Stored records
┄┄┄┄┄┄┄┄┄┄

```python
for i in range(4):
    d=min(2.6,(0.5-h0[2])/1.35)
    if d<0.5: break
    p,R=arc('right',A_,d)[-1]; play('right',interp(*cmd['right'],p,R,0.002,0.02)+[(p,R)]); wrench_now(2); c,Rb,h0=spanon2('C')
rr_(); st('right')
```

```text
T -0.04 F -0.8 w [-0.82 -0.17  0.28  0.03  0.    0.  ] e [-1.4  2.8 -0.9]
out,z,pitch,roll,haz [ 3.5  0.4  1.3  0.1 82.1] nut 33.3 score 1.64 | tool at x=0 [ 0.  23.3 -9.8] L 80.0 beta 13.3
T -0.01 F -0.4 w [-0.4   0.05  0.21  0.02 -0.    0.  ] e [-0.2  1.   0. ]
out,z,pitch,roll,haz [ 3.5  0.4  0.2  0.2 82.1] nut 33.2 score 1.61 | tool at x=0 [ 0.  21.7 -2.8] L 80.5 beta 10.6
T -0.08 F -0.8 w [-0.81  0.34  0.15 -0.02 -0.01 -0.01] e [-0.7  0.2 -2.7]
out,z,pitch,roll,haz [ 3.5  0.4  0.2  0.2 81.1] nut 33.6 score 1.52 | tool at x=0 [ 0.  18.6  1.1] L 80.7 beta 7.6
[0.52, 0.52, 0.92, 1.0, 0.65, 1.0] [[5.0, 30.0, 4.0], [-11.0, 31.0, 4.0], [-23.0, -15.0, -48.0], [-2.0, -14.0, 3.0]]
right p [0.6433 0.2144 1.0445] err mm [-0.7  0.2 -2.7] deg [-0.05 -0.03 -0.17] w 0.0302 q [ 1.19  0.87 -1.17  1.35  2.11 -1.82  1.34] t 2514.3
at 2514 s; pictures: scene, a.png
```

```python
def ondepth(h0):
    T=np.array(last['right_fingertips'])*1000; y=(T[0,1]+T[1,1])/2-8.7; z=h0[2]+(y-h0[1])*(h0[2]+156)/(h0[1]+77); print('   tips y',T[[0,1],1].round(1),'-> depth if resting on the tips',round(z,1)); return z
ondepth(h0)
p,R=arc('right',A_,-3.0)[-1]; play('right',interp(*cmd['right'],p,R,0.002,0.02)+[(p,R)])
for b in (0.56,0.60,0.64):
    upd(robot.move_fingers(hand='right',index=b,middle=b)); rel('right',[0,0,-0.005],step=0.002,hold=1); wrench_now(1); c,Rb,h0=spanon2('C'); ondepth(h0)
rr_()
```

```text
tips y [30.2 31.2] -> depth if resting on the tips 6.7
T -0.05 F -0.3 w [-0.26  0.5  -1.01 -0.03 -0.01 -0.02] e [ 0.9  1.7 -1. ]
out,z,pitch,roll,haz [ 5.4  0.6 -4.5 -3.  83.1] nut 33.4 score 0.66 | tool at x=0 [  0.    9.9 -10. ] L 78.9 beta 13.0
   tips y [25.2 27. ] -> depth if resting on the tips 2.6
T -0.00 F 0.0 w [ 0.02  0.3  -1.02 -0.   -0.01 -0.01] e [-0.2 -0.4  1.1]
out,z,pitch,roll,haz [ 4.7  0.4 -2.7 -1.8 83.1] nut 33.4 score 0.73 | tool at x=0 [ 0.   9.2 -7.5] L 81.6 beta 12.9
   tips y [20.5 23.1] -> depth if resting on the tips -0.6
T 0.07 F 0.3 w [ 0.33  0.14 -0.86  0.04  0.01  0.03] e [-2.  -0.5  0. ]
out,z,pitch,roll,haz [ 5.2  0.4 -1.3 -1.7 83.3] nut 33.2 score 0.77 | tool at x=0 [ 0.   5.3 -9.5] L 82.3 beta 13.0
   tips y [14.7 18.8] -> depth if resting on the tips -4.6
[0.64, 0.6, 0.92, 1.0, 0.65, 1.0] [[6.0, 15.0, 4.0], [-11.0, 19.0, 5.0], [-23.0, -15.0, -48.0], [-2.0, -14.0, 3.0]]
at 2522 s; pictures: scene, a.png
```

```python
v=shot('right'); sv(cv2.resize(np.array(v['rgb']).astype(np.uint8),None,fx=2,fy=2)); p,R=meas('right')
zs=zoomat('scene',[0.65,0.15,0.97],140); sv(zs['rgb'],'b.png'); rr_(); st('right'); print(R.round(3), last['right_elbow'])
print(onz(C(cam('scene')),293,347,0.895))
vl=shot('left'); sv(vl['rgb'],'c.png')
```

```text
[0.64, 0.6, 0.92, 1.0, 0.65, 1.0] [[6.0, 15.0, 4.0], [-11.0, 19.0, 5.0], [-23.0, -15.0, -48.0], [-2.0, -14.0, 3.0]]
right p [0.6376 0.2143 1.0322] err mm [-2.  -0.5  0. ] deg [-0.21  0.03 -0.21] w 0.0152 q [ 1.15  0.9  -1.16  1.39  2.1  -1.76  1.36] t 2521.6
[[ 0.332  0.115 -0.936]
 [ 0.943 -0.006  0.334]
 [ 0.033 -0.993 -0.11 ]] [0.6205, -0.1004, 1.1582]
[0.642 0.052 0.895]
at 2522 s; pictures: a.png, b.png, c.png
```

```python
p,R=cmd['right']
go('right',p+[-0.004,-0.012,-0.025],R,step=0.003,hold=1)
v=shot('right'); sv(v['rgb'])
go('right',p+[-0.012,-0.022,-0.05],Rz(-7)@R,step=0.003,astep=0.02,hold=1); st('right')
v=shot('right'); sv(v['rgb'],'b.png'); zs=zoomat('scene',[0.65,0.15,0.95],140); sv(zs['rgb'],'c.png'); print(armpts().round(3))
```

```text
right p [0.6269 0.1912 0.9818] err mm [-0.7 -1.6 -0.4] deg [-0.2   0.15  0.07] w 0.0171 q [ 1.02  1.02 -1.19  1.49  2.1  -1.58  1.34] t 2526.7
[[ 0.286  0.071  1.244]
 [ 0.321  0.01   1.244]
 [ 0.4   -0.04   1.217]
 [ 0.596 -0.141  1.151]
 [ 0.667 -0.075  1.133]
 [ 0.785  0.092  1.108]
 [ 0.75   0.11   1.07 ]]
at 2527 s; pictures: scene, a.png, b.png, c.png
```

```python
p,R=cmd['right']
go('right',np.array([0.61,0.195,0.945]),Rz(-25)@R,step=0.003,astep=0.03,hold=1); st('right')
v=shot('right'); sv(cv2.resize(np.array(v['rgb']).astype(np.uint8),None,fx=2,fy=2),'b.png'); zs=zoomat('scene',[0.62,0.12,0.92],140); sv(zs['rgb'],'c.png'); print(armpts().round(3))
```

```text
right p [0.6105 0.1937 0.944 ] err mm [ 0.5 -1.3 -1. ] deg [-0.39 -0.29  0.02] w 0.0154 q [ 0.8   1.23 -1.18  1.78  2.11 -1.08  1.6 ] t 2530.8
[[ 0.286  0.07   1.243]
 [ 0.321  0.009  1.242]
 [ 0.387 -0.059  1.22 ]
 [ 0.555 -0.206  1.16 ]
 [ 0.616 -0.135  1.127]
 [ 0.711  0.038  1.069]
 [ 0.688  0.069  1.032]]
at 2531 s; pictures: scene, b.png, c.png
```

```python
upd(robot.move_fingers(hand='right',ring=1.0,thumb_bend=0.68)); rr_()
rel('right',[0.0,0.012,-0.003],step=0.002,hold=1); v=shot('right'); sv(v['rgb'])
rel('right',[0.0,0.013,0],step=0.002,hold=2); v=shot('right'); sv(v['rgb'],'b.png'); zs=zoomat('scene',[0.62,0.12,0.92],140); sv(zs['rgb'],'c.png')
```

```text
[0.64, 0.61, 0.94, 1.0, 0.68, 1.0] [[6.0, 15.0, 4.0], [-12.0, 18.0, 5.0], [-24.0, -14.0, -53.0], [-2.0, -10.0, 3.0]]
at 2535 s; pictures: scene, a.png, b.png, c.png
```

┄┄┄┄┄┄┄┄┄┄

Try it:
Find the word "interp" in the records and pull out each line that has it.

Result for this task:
    p,R=arc('right',A_,d)[-1]; play('right',interp(*cmd['right'],p,R,0.002,0.02)+[(p,R)]); wrench_now(2); c,Rb,h0=spanon2('C')
p,R=arc('right',A_,-3.0)[-1]; play('right',interp(*cmd['right'],p,R,0.002,0.02)+[(p,R)])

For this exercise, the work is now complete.